When Christmas Comes Early: Connection in Quarantine
With families stuck at home, Costco being the only outing in the foreseeable future, it’s as if the holidays have already arrived and it’s barely Spring. Except gifts are in the form of toilet paper and hand-sanitizer and family time isn’t something that has been prepared for, but more forced upon us. It’s ironic that while we await for those few short weeks off around the holidays for quality family time and relief from daily obligations, after just a week or so we are wishing the kids would go back to school and that we had even just one work email to feel that surge in sense of purpose that has become so dearly missed. It is only natural that relationships with people we care about the most would take on the brunt of the personal stress, frustration, boredom, and anxiety each of us encounter in these unpredictable times.

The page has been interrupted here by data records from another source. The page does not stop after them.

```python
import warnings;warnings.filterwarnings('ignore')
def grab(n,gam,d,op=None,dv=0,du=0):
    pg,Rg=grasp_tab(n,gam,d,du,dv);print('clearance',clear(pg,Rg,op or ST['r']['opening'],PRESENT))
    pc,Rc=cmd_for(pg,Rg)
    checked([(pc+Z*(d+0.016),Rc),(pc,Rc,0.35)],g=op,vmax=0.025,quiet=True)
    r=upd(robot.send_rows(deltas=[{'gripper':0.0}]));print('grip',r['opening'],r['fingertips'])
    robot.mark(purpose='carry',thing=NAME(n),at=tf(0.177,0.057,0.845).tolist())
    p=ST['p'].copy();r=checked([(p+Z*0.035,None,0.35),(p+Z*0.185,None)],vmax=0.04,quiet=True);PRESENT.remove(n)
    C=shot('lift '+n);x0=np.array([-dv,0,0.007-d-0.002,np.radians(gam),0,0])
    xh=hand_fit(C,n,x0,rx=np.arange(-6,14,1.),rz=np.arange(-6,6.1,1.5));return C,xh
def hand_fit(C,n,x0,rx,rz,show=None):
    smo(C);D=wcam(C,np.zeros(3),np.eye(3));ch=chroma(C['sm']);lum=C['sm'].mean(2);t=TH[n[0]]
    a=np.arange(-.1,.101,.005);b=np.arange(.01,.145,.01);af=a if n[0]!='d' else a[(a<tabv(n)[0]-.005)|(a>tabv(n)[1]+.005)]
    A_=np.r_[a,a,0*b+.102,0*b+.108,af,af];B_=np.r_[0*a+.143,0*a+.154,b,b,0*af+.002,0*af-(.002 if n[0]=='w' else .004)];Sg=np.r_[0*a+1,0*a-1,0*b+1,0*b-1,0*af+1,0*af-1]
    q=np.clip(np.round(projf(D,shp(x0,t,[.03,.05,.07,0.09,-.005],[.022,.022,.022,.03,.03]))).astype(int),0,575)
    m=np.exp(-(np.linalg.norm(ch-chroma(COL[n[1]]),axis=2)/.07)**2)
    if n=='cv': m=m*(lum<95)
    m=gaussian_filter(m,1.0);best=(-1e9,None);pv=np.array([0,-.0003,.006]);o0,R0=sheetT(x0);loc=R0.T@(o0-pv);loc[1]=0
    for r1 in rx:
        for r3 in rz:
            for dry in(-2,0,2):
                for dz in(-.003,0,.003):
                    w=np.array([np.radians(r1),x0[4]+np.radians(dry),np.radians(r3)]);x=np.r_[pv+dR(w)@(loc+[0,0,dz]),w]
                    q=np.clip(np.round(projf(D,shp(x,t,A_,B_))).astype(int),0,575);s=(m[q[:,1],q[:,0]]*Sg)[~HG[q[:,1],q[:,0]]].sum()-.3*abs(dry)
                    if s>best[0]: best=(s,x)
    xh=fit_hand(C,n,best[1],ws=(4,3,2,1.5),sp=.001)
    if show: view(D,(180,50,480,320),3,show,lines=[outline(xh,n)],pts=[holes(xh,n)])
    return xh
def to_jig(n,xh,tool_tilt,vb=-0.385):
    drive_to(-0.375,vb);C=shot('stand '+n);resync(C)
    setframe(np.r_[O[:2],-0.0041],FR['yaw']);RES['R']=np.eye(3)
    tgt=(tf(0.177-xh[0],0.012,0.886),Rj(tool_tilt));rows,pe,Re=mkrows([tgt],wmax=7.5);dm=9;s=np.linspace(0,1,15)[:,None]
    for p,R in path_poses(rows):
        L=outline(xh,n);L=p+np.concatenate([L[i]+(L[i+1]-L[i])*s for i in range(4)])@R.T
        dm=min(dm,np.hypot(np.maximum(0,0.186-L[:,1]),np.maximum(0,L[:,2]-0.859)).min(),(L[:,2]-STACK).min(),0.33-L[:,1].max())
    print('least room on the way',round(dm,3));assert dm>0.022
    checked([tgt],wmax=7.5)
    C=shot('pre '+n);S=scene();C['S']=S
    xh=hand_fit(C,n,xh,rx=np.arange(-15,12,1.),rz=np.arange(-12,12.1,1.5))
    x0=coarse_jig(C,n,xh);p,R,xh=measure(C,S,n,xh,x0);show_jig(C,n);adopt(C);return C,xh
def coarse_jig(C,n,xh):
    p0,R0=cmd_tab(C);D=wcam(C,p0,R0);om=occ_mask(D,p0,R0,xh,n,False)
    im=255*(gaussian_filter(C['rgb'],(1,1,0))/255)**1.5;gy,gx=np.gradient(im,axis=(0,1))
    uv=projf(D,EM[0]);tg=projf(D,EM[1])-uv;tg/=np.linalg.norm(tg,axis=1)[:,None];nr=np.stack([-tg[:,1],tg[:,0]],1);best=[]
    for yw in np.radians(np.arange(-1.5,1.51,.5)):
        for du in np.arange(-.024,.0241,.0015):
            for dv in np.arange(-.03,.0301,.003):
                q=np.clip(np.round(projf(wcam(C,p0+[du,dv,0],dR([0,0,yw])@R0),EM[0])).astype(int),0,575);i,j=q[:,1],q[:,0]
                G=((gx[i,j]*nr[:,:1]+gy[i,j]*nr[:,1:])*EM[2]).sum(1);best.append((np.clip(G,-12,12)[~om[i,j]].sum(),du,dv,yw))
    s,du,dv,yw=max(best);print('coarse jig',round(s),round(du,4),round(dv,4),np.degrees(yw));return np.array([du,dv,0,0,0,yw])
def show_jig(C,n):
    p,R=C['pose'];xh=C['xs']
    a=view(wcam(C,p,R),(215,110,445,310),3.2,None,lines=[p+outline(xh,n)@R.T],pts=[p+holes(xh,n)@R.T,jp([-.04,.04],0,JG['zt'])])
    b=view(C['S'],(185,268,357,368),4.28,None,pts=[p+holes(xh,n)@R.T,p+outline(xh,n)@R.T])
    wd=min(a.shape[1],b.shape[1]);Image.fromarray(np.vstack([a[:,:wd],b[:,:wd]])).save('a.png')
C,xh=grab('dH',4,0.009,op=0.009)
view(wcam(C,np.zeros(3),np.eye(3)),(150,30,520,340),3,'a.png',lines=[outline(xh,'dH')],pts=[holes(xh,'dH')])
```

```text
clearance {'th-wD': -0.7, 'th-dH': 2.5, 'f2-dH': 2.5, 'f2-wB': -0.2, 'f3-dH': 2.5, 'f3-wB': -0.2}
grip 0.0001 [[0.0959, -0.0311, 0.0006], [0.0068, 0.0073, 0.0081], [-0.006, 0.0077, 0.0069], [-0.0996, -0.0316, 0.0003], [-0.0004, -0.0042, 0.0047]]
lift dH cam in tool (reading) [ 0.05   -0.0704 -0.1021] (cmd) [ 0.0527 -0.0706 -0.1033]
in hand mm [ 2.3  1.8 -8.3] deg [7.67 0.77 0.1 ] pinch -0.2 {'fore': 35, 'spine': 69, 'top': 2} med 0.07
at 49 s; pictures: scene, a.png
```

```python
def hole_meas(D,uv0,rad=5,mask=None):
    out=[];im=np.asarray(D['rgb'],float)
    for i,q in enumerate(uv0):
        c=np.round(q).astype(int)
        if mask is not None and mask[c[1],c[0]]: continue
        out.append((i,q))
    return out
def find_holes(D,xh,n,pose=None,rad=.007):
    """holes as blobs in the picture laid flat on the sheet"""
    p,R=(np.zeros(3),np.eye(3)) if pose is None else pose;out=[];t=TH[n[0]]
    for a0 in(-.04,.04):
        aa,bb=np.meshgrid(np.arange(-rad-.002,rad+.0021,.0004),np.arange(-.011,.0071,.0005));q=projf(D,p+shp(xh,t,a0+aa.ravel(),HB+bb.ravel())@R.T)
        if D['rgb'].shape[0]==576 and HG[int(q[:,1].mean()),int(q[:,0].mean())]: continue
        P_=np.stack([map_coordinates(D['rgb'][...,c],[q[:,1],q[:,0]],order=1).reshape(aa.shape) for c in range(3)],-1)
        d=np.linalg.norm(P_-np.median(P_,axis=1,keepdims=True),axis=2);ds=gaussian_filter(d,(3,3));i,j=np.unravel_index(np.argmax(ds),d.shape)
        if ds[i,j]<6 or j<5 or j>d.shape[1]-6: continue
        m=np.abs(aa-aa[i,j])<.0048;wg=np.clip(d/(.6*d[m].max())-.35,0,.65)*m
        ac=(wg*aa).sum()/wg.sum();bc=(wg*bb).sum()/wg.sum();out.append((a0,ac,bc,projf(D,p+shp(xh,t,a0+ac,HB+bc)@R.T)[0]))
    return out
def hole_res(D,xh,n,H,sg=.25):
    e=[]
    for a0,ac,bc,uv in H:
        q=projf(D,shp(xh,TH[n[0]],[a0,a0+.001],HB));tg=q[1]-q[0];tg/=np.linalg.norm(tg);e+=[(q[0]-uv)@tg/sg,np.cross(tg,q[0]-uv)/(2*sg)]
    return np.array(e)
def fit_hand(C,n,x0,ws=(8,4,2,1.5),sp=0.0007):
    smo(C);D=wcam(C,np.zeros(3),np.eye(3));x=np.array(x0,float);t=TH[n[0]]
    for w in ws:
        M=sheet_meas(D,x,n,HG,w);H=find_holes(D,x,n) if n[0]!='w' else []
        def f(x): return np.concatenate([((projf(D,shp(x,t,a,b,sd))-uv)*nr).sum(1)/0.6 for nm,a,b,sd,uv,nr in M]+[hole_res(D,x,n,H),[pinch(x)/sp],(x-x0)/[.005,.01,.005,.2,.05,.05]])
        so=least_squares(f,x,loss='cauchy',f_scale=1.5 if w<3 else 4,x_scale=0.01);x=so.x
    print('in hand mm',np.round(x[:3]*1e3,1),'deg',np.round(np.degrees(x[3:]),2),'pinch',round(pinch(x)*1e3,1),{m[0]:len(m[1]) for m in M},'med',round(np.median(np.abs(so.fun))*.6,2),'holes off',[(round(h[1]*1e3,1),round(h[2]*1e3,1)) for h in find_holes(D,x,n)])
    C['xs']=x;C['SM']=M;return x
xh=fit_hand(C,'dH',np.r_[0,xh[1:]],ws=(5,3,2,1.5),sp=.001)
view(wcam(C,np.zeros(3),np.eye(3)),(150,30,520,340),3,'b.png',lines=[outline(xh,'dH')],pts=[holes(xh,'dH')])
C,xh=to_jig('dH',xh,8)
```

“This time of isolation could be a period of great growth or great struggle in your relationship,” suggest author John Tierney and social psychologist Roy F. Baumeister (The Atlantic, 2020). In a society very much entranced with better, faster, and now, to slow down and re-adjust to a new sense of normalcy can feel foreign and uncomfortable. A few things may be useful for maintaining some sense of sanity include (but are not limited to): self-care, intentionality in relationships, and shift in perspective.
If you are a caregiver, parent/guardian, healthcare professional, or 2 on the Enneagram, taking care of others may come more naturally to you than recognizing your own needs or wants. Now, more than ever, effective self-care is extremely important. This may look like alone time and privacy, setting boundaries to maintain felt-safety, sticking to routines (or creating new ones), and taking space – literal and emotional – for self.
Intentionality within relationships may seem tiresome, yet crucial, as we all process and respond to stress differently. Be mindful of your needs, and the needs of others. Gratitude, willingness, and positivity may serve you well at this time where inner strength and mental fortitude are priceless. Strive to be honest and open; yet, know that you do not need to save the world’s – or your marriage’s – problems while stuck under the same roof for weeks on end.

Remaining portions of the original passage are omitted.